DistilBERT Predicts Root Causes from Customer Contacts
Fine-tune DistilBERT on 21,500 synthetic service records to generate top-5 root cause hypotheses from contact drivers, surfacing rare issues via low-confidence signals while avoiding over-reliance on top-1 predictions.
Prototype Design Accelerates Root Cause Investigations
Customer service detects operational symptoms like payment failures or delivery delays before root causes in product, engineering, or logistics emerge. This DistilBERT sequence classification model uses contact driver text plus categorical context (business type, product category, specialization) to predict from 912 possible root causes. Built as a one-month PoC with Streamlit UI, it outputs top-5 hypotheses with probabilities visualized in Plotly bar charts, enabling analysts to prioritize investigations without mature data infrastructure.
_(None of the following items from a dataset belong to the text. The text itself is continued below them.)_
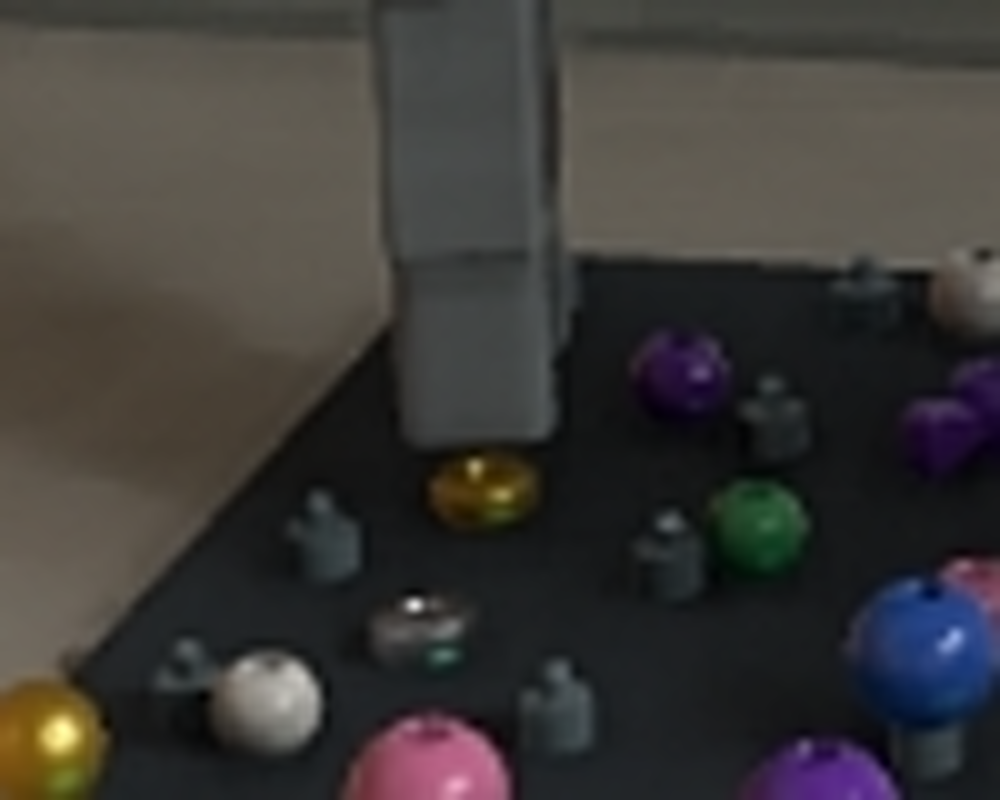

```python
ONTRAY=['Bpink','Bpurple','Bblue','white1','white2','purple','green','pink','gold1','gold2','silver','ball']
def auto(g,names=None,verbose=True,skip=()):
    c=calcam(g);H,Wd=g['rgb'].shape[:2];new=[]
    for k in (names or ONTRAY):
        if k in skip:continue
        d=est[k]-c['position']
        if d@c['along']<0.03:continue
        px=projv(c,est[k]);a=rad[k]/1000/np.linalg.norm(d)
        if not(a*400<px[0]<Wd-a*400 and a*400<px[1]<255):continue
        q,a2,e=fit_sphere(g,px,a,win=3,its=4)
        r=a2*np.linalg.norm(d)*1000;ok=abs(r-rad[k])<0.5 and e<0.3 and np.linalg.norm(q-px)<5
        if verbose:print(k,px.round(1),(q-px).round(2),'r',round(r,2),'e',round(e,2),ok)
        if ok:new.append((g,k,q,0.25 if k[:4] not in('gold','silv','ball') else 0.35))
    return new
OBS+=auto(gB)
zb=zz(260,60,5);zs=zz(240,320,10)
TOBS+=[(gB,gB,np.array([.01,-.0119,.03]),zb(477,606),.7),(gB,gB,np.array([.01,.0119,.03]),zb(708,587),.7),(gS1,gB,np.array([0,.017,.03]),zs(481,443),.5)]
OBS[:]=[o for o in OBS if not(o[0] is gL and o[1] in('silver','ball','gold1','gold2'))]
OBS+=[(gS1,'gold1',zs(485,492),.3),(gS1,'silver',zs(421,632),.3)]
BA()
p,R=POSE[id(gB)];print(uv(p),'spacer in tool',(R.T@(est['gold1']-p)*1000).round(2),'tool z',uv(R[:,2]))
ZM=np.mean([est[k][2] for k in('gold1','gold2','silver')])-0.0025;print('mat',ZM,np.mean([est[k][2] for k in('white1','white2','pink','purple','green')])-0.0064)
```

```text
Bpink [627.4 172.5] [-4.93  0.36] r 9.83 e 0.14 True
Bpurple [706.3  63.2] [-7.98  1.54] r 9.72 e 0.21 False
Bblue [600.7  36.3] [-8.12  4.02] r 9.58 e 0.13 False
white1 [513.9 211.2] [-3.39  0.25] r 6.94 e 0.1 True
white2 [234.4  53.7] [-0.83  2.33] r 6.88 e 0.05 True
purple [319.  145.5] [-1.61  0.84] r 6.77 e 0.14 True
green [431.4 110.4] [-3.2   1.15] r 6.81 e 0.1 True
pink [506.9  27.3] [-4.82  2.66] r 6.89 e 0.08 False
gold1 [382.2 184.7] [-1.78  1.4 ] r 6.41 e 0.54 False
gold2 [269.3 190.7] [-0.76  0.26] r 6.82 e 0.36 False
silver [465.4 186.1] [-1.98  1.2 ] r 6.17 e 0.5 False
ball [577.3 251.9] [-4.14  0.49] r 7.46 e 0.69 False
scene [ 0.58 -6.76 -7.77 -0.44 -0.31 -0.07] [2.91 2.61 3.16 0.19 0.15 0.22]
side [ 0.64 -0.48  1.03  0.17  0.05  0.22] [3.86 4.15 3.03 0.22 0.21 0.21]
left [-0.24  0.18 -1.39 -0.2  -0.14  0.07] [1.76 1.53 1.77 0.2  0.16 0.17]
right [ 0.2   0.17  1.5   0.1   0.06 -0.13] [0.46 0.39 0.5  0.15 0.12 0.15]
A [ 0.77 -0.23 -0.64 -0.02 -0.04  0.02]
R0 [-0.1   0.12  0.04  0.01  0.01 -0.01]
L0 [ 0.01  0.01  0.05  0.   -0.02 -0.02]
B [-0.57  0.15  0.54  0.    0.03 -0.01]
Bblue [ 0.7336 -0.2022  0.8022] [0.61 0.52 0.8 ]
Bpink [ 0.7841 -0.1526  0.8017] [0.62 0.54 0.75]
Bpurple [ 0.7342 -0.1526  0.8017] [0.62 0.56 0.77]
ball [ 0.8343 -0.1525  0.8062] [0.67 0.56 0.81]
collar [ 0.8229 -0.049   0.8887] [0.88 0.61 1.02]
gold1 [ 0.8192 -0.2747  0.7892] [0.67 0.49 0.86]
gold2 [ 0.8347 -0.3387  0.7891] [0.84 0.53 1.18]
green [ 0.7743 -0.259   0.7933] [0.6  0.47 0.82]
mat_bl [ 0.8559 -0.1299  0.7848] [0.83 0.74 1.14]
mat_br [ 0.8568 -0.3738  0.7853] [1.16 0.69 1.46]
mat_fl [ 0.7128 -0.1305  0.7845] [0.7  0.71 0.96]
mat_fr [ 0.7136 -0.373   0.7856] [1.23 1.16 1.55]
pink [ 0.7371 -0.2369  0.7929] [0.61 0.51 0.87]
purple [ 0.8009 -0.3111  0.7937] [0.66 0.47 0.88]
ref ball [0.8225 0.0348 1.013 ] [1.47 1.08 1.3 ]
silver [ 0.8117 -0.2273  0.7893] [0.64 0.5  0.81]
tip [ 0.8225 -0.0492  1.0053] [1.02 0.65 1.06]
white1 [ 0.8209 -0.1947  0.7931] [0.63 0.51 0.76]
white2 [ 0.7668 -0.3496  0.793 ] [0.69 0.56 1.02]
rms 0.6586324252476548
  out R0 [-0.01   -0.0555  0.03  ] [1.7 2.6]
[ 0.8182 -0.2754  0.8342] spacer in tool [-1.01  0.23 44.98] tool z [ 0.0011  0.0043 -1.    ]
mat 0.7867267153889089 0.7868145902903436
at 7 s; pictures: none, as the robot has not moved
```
Synthetic dataset of 21,500 interactions mimics real patterns across e-commerce, SaaS, banking: 307 contact driver categories map to 424 root cause categories. Input combines text fields into one representation; LabelEncoder handles multi-class output. Train/validation split fine-tunes distilbert-base-uncased for 3 epochs, dropping loss from 12,594 to 3,482 and boosting validation accuracy to 0.9665 on clean data—promising but limited by synthetic nature.
Model totals 67.6M parameters: DistilBERT backbone (98%) for language understanding, 1.29M-parameter classification head adapts to task. L2 norms of class weights form bell curve (mean 0.75, range 0.643-0.865), with frequent issues like vulnerability patches stronger than rare ones like data breaches, reflecting training priorities.
Classification Head Reveals Distinguishability and Confusion Risks
Cosine similarity averages 0.184 across 912 classes, indicating good separation, but semantic clusters exceed 0.5: e.g., Credit Limit Errors vs. Fraudulent Transaction Flags (0.53), Charging Speed Problem vs. Charging Station Compatibility (0.51). Target these for extra context or human review, as similar symptoms yield plausible confusions.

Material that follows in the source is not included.